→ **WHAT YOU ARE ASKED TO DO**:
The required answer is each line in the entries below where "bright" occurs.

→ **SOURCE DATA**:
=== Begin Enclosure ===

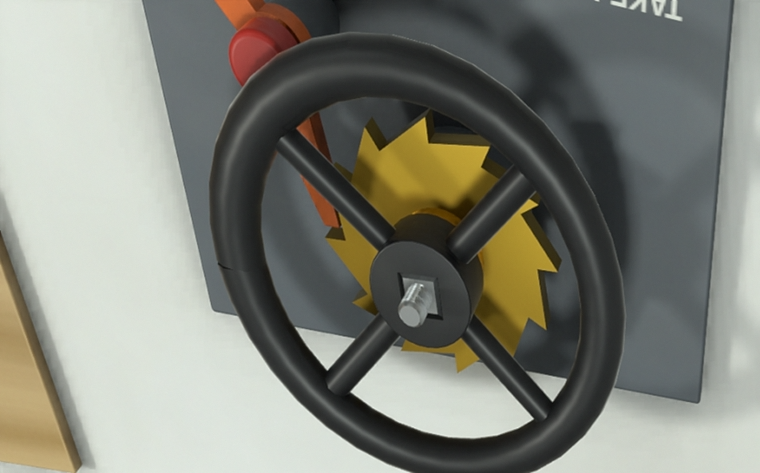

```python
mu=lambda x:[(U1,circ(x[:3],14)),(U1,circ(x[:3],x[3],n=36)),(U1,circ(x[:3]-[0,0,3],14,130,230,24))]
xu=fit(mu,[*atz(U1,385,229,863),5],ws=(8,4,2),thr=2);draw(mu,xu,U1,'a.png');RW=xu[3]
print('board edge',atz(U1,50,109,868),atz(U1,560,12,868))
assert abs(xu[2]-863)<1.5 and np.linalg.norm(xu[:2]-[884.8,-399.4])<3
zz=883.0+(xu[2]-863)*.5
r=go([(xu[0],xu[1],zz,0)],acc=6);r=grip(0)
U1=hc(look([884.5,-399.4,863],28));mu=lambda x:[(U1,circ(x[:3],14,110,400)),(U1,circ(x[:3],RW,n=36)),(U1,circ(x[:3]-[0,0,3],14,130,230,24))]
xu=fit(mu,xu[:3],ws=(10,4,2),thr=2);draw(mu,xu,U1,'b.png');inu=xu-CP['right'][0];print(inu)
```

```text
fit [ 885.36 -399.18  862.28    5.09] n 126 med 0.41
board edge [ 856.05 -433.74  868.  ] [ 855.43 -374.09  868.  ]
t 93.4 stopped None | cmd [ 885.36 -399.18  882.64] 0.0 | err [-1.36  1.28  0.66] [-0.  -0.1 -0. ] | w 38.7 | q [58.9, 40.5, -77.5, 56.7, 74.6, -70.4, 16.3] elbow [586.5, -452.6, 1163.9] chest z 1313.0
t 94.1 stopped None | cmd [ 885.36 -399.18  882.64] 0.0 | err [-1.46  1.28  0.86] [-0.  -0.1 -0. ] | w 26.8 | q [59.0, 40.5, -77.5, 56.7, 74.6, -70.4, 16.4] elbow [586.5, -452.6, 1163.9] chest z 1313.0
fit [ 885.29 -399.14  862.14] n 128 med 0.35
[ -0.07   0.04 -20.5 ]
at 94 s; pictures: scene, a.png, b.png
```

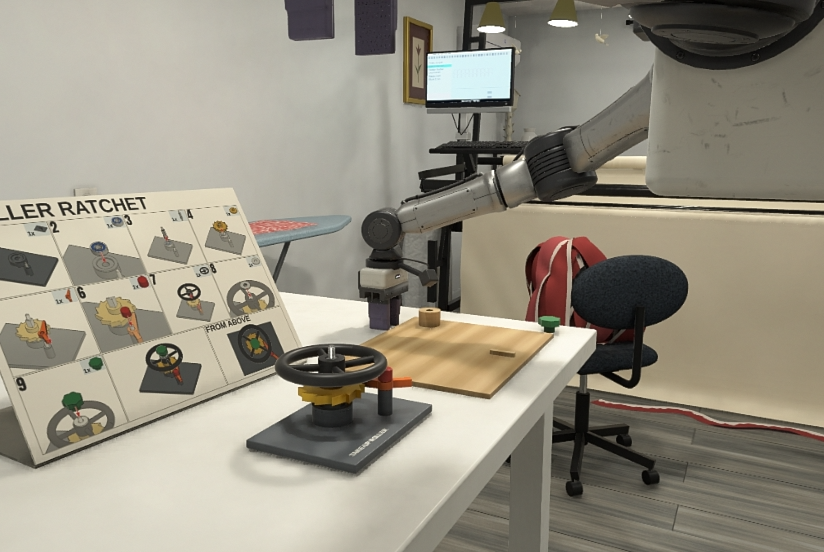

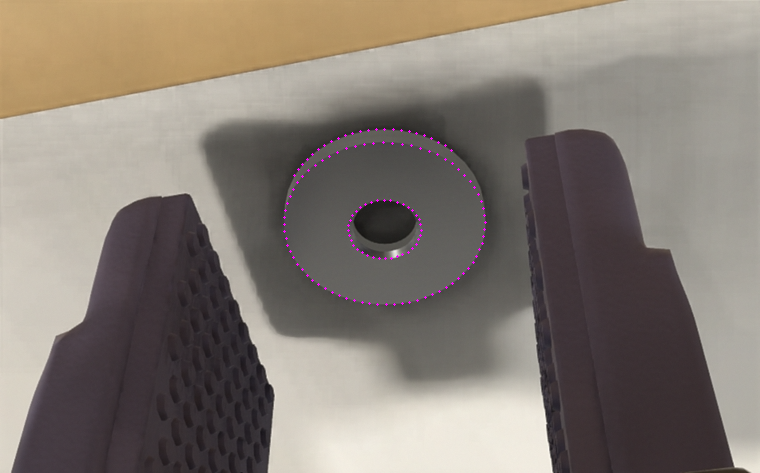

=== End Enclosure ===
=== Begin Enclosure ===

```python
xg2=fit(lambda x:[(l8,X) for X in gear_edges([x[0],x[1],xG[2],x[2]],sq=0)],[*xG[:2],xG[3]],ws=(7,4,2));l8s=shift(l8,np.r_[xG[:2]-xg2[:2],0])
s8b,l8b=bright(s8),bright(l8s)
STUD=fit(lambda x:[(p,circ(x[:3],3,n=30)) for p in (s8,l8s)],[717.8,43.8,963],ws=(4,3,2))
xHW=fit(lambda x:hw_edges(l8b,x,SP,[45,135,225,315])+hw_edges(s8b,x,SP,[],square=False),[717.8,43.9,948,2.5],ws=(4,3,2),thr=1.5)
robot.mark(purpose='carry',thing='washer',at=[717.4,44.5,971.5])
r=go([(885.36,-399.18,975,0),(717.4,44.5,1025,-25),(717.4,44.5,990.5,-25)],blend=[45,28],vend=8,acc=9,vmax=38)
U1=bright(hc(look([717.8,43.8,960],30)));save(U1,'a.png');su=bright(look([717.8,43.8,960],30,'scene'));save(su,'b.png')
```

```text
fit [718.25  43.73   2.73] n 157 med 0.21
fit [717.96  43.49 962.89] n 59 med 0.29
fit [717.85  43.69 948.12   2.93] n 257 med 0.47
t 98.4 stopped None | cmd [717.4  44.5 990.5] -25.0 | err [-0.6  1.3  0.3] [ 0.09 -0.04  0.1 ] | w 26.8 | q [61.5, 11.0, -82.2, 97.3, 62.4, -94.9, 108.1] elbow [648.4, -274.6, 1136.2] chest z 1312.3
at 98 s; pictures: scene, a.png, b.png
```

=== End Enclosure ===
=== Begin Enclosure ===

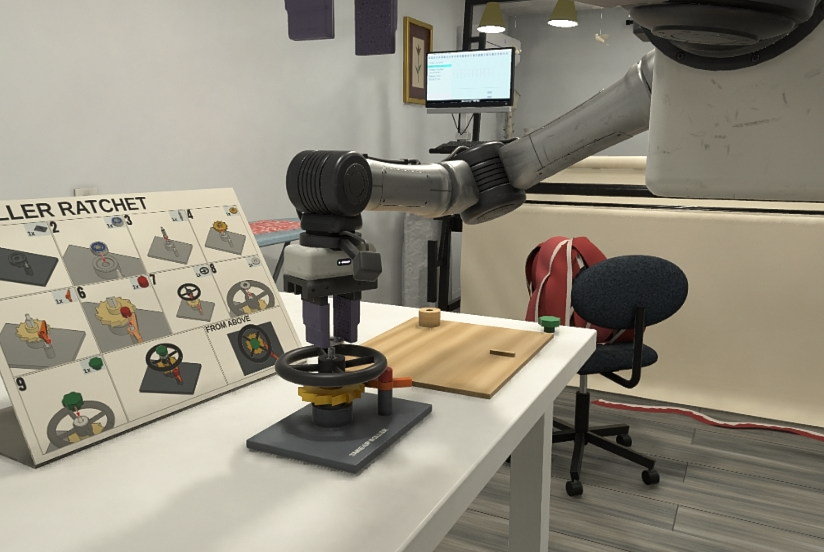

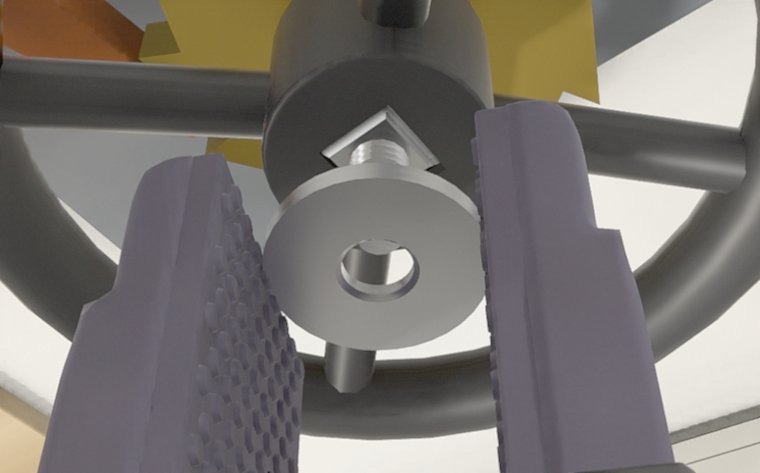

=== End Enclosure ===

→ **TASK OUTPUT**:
s8b,l8b=bright(s8),bright(l8s)
U1=bright(hc(look([717.8,43.8,960],30)));save(U1,'a.png');su=bright(look([717.8,43.8,960],30,'scene'));save(su,'b.png')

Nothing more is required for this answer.